Hiszpanie chcą zatrzymać referendum w Katalonii. Grożą nawet więzieniem
Hiszpański prokurator generalny Jose Manuel Maza polecił katalońskim prokuratorom, by postawili w stan oskarżenia wszystkich burmistrzów z Katalonii, którzy chcą udostępnić lokale na referendum ws. niepodległości tego regionu. Zagroził ich aresztowaniem.
13.09.2017 16:21
Maza zalecił, by katalońscy prokuratorzy "wezwali burmistrzów w charakterze oskarżonych". Jeśli ci się nie stawią, ma zostać wydany nakaz ich aresztowania.
Agencje informują, że chodzi o ponad 700 burmistrzów.
Władze Katalonii planują przeprowadzenie 1 października referendum niepodległościowego, co zdaniem władz centralnych jest niezgodne z konstytucją. Trybunał Konstytucyjny orzekł, że przyjęta przez parlament Katalonii ustawa umożliwiająca rozpisanie referendum ws. secesji regionu jest niezgodna z prawem oraz zawiesił przyjęty przez regionalny parlament Katalonii tzw. Akt Przejściowy, regulujący ramy prawne dla okresu przejściowego po plebiscycie.
Również w środę hiszpański król Filip VI oświadczył, że "demokratyczne współistnienie", które udało się w Hiszpanii osiągnąć na drodze "wielu poświęceń", "możliwe jest tylko wówczas, gdy prawa, które je regulują i organizują, są przestrzegane przez obywateli i instytucje. Jeśli prawa i wolności obywateli są chronione i szanowane przez władze publiczne". - Dlatego jestem pewien, że przed tymi, którzy stawiają się poza porządkiem konstytucyjnym i dzielą społeczeństwo, prawa wszystkich Hiszpanów będą chronione, a wolności wszystkich obywateli będą zagwarantowane i bezpieczne - dodał monarcha.
Burmistrzowie chcą pomóc
W piątek kataloński rząd Carlesa Puigdemonta informował, że już wtedy 560 burmistrzów gmin miejskich Katalonii, spośród wszystkich 948 istniejących w tym regionie autonomicznym, zadeklarowało pomoc w organizacji referendum. Wówczas, dzień po rozpoczęciu zapisów, zgłosiło się do pomocy przy plebiscycie także blisko 17 tys. wolontariuszy.

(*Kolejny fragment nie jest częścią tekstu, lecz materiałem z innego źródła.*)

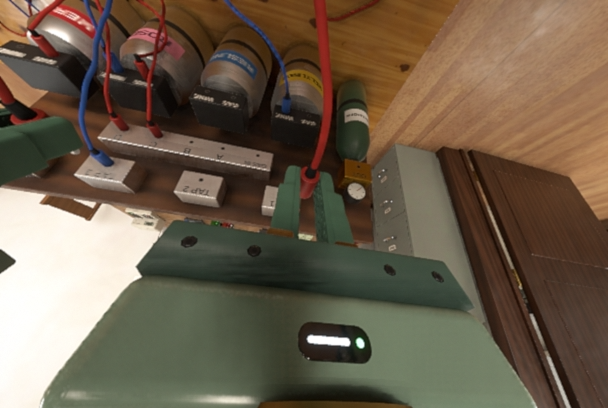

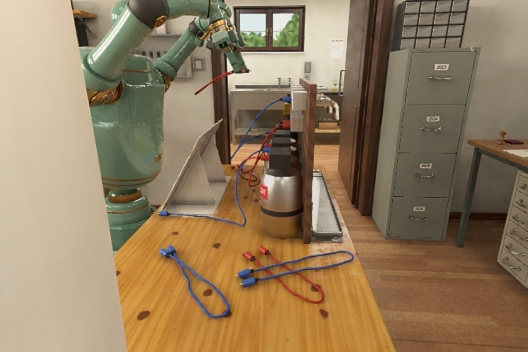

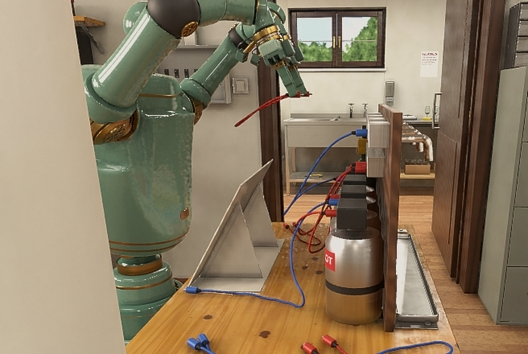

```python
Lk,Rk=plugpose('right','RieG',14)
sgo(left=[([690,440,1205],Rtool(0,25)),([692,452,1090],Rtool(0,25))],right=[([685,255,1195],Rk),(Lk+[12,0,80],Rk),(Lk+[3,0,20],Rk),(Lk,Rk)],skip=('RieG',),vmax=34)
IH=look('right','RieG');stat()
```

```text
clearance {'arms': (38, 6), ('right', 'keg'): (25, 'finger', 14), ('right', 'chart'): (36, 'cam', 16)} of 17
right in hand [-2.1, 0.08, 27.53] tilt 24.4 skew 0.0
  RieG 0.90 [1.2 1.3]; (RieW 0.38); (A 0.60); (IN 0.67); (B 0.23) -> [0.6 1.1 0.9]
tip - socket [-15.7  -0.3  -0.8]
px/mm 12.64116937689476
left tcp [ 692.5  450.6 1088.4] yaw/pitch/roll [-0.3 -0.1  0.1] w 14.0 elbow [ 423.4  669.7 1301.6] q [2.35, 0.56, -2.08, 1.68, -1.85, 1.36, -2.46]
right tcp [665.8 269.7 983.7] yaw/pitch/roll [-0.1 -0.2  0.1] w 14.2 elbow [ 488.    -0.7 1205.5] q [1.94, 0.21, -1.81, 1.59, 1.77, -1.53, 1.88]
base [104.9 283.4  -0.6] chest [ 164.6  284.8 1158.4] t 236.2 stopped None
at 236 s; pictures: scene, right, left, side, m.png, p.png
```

Zgodnie z Aktem Przejściowym, który parlament Katalonii przyjął na początku września i który miałby obowiązywać w przypadku wygrania opcji niepodległościowej, kataloński premier Puigdemont zostałby automatycznie prezydentem nowego kraju, a niebawem przeprowadzono by tam wybory parlamentarne. Deputowani mieliby rok na przyjęcie konstytucji Katalonii. Nowy parlament zadecydowałby też, czy stacjonujące tam wojska Hiszpanii mogłyby opuścić terytorium nowego kraju.

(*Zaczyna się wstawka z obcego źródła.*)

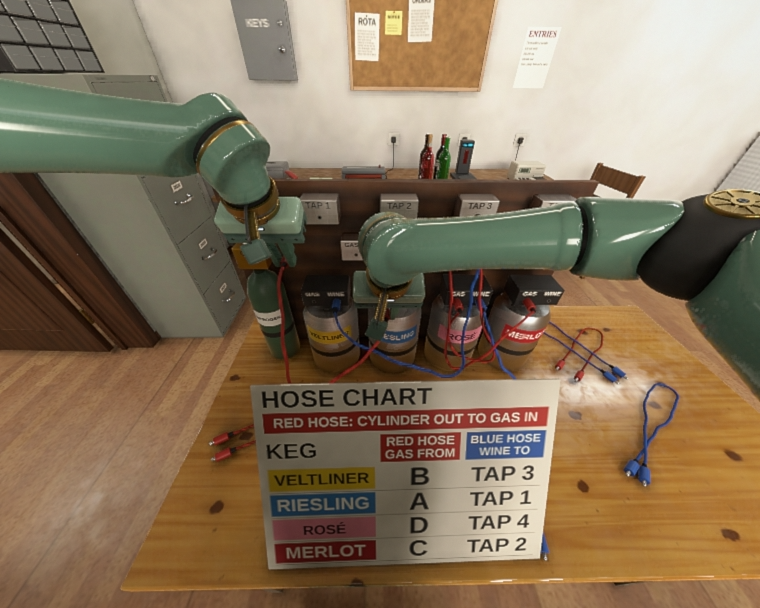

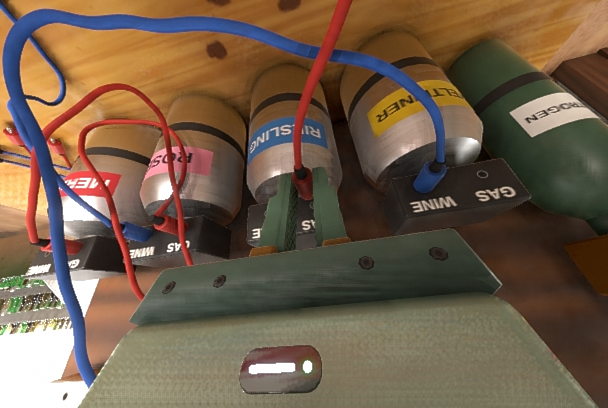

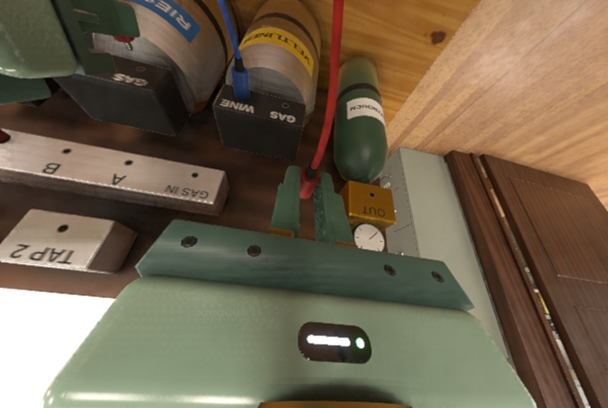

Mimo protestów władz centralnych przedstawiciele katalońskiego rządu zapewniają, że "do głosowania dojdzie". Z kolei rząd w Madrycie pracuje nad zablokowaniem plebiscytu bez użycia siły. Według dziennika "El Pais" wśród form uniemożliwienia organizacji plebiscytu jest konfiskata urn, kart do głosowania oraz protokołów komisji wyborczych.
Prokurator generalny informował wcześniej, że skieruje do sądu pozew przeciwko premierowi Katalonii i jego ministrom, którzy są odpowiedzialni za organizację referendum.